市場経済への期待が強まり、新自由主義的な経済政策が取られれば、経営者の得る給料や影響力が増加し、経営者のよっきゅがより充足される。
あらゆるセクターにおいて、社会正義をより強く求めることで、これまでの不合理な区別が解消される一方で、それに乗じた自己満足的な論説が増える。
ネット上での匿名の発言が技術的に容易になり、娯楽として認められることで、他者の人格否定などの誹謗中傷が増える。
体罰等の不合理な教育が当然に行われ、教員が持つ権威が巨大だった時代にあって、精神的・肉体的暴力が正当化される。
戦争によって、国家間の武力行使が不可避とされることで、暴力による加虐的欲求の充足が、英雄的な行為として認識されるようになる。
社会を観察するために必要な「欲望」の視点
個々人の行為の理由を説明するためには、その個人を合理的な人間として捉えるだけでは不十分であることは、当然のことである。しかし、合理性以外に、どのような包括的視座があるか、という点に答えることは容易ではない。そして、その答えの一つとなりうるのが「欲望」である。
犯罪学においては、その犯罪がどのような動機で引き起こされやすいのか、逃走中の殺人犯はどのような行動原理を持つのか、といった点を研究するための視座として、欲望に着眼点を置く。

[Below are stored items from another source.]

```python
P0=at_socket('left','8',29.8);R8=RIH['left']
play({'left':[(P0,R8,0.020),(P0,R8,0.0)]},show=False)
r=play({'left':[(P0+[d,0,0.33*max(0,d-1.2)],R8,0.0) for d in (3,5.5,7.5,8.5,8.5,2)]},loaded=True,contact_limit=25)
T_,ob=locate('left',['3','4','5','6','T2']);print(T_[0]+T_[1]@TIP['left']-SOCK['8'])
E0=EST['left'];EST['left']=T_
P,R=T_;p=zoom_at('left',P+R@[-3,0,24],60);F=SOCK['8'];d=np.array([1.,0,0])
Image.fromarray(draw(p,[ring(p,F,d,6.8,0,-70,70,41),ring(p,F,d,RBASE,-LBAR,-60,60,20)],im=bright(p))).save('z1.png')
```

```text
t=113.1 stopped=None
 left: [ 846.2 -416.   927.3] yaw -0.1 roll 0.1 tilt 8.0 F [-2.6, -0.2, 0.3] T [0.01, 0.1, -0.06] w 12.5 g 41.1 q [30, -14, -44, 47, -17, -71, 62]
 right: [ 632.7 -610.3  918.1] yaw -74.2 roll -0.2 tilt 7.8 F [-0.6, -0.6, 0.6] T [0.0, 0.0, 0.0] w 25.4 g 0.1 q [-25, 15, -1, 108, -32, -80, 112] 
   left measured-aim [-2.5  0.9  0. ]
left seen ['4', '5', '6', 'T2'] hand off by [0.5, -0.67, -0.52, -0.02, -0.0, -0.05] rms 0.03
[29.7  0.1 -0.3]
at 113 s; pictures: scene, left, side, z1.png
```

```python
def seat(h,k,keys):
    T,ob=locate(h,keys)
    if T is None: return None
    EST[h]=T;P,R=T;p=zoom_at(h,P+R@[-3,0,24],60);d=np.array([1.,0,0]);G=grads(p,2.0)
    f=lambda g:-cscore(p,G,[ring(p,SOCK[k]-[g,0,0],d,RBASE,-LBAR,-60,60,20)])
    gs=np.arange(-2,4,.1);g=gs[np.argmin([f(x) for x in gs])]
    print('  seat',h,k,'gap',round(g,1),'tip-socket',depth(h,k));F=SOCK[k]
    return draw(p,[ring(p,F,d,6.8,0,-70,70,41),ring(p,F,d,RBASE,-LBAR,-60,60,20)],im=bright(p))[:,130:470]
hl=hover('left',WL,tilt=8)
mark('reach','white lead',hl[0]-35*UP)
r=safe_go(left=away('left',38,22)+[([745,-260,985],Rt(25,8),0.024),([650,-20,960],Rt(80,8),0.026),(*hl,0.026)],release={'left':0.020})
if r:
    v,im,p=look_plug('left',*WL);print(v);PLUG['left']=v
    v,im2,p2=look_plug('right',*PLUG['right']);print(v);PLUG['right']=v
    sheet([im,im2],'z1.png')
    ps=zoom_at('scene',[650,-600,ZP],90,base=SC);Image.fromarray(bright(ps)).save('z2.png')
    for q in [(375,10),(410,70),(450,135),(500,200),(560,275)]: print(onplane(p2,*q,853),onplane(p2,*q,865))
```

また、心理学では、欲望の類型について様々な分析がされている。
しかし、これらの学術的議論を、社会学的な現象の説明に用いることは少ないように思われる。欲望に基づいた行為は、犯罪者のみが行うわけではないし、欲望に基づいた行為がもたらす影響が社会的な影響を及ぼすこともありうる。そうである以上、社会という大きな存在を観察する視点として、欲望を捉えることが非常に有用であると言えよう。特に、欲望という感情は、他の感情に比べて激烈であり、人間をして破壊的な影響を引き起こすほどの発想や努力をさせることがある。
社会学という広範な研究対象を持つ学問において、個々の行動原理をある程度抽象化・普遍化して議論することは、非常に重要である。そして、その一つとして、「欲望」への注目を促したい。